Accelerator

Now on Display: Soviet Science And The Atma

Growing up in midtown New York City in the 1950s, I lived with my mother in a two-room apartment near Central Park. In those days, you could rent a small place in that neighborhood for a few hundred dollars a month. It strained our two-person budget, but she saw a chance to move us out of the slum area where we had been living downtown, and she took it.

Haircuts happened across the street from our building and next door to 1010 WINS radio, a rock ’n’ roll station back then. Next to the barbershop was a used bookstore. For twenty-five cents you could buy an ACE double-novel science fiction paperback. On the corner was a coffee shop serving bagels and coffee to riders pouring out of the 59th Street subway. And right beside our building stood the New York Coliseum.

Before it was torn down in the early 2000s, the Coliseum was the place for all the big expos and fairs. My good fortune was to make friends with a guard posted at a side entrance. Starting at age nine, I saw every show for free.

In August 1959, the Coliseum hosted the Soviet Exhibition of Science and Technology. For nine-year-old me, the biggest “wows” were two exhibits. One was a replica of Sputnik hanging near the entrance. The other was a particle accelerator.
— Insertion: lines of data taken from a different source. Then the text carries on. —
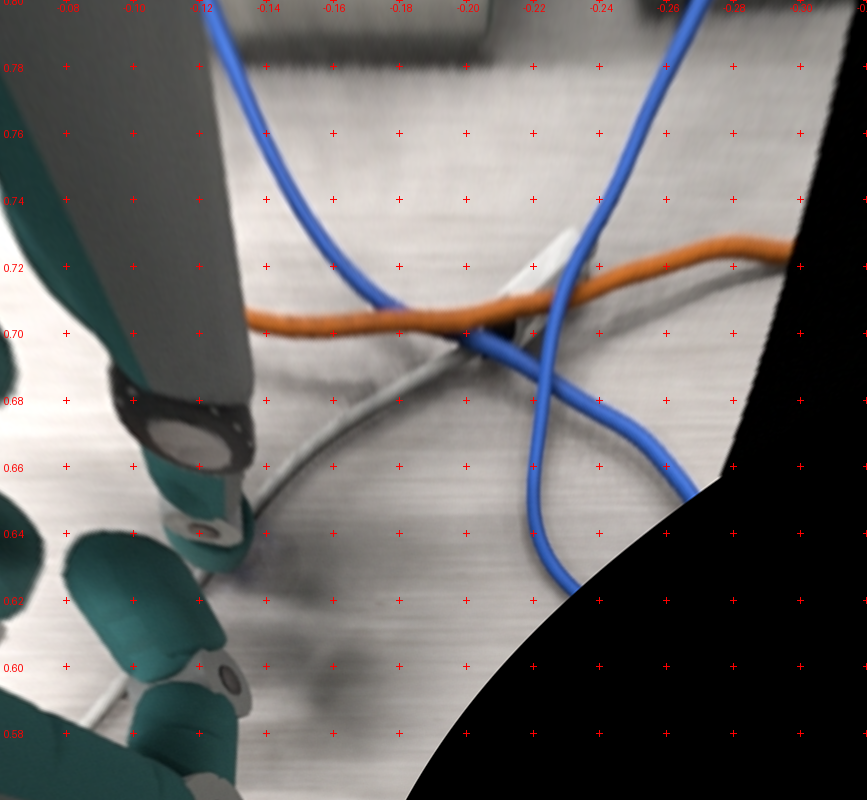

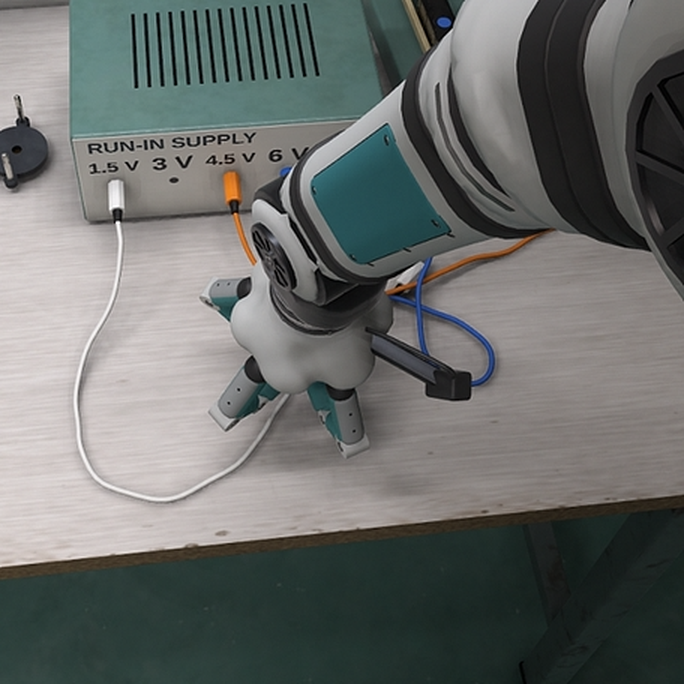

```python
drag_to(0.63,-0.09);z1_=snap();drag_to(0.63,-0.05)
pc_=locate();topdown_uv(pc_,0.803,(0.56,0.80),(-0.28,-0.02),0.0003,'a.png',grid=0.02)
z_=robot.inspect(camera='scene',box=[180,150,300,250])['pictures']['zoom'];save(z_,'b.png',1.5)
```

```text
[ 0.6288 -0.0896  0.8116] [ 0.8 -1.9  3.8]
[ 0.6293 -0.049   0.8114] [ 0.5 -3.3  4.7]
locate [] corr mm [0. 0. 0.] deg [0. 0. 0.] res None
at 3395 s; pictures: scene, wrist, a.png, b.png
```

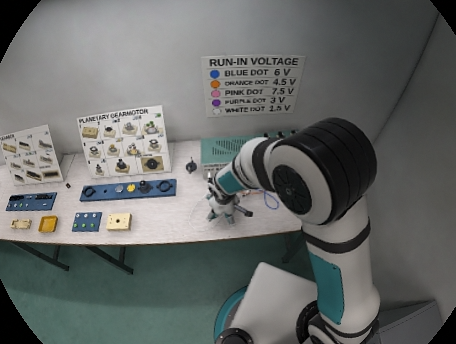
I remember it as a metal machine perhaps ten feet across, with thick copper windings, heavy magnets, and bold signs proclaiming: “This machine controls the invisible,” “This is how atoms obey us,” and “This is secret, powerful knowledge.” The message was unmistakable: the future belongs to those who master the smallest things.

Standing before that silent ring of metal and copper, I think I sensed for the first time that the most decisive forces in life were unseen. This machine claimed to reveal what could not be observed directly. The idea lodged itself in me that the cool parts of reality lived beneath the surface. If matter was animated by invisible forces, perhaps life itself contained something tiny and mysterious.

Ten years later, I was introduced to the Sanskrit wisdom text Bhagavad Gita, which described the atma, the nonmaterial self that animates mind and body. That idea felt less to me like something new than something remembered. The “wow” in the Coliseum turned out not to be about physics but about tracing consciousness back to its source. What turns matter from something inert into something living? What is that undeniable quality of inner experience that lets us know we are alive?

I didn’t understand it then, but that day at the Coliseum was a turning point. Curiosity became vocation, and the question of how things work gave way to a deeper question.

Who is it that knows?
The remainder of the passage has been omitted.